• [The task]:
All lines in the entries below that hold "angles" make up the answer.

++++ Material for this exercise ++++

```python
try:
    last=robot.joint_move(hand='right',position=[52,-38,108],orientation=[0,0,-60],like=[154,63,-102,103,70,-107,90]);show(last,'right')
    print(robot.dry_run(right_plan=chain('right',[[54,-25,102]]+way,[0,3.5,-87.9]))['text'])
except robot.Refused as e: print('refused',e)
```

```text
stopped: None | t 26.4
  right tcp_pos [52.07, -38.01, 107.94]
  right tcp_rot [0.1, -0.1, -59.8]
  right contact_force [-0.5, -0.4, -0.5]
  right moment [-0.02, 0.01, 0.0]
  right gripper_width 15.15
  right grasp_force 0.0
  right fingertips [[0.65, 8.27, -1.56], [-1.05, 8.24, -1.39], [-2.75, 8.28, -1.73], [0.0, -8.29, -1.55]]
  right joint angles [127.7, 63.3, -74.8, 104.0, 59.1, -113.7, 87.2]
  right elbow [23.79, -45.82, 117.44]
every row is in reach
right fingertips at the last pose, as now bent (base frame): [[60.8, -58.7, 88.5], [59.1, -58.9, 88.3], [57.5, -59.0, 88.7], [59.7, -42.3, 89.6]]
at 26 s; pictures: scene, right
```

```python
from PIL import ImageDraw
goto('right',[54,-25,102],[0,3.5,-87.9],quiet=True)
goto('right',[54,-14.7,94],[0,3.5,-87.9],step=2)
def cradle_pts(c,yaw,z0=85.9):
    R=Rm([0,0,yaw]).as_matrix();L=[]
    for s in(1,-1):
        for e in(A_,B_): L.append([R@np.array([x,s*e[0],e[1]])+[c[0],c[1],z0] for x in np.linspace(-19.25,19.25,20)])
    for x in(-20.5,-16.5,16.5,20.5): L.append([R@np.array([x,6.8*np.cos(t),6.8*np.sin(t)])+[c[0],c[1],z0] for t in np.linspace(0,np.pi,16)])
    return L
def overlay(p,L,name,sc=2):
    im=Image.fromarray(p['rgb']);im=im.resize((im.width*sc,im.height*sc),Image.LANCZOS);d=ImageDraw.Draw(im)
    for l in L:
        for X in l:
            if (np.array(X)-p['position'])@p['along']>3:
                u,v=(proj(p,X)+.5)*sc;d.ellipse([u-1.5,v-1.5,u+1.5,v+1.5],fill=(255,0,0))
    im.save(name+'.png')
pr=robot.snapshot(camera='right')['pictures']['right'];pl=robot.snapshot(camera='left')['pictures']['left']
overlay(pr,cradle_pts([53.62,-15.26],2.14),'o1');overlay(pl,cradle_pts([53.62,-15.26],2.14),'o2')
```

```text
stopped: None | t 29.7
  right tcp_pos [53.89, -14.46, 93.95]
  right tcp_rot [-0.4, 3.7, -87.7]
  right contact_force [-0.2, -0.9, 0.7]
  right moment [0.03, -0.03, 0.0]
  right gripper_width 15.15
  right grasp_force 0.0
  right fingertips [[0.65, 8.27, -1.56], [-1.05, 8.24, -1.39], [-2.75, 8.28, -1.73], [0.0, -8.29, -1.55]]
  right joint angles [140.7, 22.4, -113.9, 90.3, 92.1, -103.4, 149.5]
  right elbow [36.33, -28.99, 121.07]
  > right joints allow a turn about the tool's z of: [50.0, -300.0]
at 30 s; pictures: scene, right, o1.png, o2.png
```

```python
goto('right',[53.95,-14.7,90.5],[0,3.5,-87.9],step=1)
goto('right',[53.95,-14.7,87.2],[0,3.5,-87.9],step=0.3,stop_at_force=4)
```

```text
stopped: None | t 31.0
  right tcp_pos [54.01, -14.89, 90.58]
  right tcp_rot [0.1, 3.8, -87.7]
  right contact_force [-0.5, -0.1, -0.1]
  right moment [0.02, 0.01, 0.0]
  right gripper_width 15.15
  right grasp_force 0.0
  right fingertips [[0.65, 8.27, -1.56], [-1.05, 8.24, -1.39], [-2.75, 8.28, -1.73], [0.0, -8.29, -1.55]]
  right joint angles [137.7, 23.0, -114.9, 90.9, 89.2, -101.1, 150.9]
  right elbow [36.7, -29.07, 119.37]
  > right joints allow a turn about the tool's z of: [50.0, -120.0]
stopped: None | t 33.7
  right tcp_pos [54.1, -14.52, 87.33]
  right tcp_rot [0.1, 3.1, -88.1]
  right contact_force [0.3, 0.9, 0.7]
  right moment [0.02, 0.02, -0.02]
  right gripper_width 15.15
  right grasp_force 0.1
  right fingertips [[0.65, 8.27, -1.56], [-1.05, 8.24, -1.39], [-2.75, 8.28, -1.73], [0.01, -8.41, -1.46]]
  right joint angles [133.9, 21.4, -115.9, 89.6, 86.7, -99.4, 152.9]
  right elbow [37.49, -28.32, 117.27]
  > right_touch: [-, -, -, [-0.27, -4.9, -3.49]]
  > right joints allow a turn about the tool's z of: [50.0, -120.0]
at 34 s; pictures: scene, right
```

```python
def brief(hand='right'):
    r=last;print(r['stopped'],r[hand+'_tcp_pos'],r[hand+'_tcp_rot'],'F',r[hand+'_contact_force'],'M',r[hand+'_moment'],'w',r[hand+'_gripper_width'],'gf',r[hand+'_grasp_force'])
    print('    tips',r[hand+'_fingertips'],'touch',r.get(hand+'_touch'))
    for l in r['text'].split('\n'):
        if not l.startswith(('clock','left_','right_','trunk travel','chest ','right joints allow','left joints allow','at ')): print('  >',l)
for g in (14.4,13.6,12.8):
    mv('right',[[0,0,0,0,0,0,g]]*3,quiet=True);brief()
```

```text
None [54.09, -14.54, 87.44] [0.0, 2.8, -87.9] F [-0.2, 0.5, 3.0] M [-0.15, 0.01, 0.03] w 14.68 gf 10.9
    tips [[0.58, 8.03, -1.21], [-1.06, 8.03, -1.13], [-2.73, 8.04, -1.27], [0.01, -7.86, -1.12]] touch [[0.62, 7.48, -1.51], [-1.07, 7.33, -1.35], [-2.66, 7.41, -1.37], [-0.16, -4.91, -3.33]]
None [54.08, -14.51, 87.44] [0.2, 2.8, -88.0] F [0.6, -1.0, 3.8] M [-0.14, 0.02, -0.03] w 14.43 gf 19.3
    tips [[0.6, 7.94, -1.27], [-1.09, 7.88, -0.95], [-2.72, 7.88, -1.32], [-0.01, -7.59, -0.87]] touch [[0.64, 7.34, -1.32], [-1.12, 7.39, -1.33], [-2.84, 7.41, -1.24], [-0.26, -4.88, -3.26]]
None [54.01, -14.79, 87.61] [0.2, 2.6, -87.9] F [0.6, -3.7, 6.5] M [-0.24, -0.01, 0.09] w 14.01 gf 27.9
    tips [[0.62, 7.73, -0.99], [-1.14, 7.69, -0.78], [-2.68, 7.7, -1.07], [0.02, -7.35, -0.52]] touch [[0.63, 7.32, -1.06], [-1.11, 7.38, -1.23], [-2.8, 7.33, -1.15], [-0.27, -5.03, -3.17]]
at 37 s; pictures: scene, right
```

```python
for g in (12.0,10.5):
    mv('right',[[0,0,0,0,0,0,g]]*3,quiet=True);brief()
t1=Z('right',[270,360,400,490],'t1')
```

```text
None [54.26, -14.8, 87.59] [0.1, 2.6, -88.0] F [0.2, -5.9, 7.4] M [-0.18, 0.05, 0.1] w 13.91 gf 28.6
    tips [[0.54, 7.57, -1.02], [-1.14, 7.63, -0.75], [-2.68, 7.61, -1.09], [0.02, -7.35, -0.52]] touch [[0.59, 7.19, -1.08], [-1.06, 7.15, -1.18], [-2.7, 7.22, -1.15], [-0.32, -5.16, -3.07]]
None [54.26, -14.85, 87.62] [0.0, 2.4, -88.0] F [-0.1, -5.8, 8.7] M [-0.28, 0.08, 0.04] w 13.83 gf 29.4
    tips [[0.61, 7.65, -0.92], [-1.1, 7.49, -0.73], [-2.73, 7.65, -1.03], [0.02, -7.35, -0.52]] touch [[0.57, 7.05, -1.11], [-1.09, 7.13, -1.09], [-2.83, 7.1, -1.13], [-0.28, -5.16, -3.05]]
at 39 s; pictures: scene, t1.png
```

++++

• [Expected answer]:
  right joint angles [127.7, 63.3, -74.8, 104.0, 59.1, -113.7, 87.2]
  right joint angles [140.7, 22.4, -113.9, 90.3, 92.1, -103.4, 149.5]
  right joint angles [137.7, 23.0, -114.9, 90.9, 89.2, -101.1, 150.9]
  right joint angles [133.9, 21.4, -115.9, 89.6, 86.7, -99.4, 152.9]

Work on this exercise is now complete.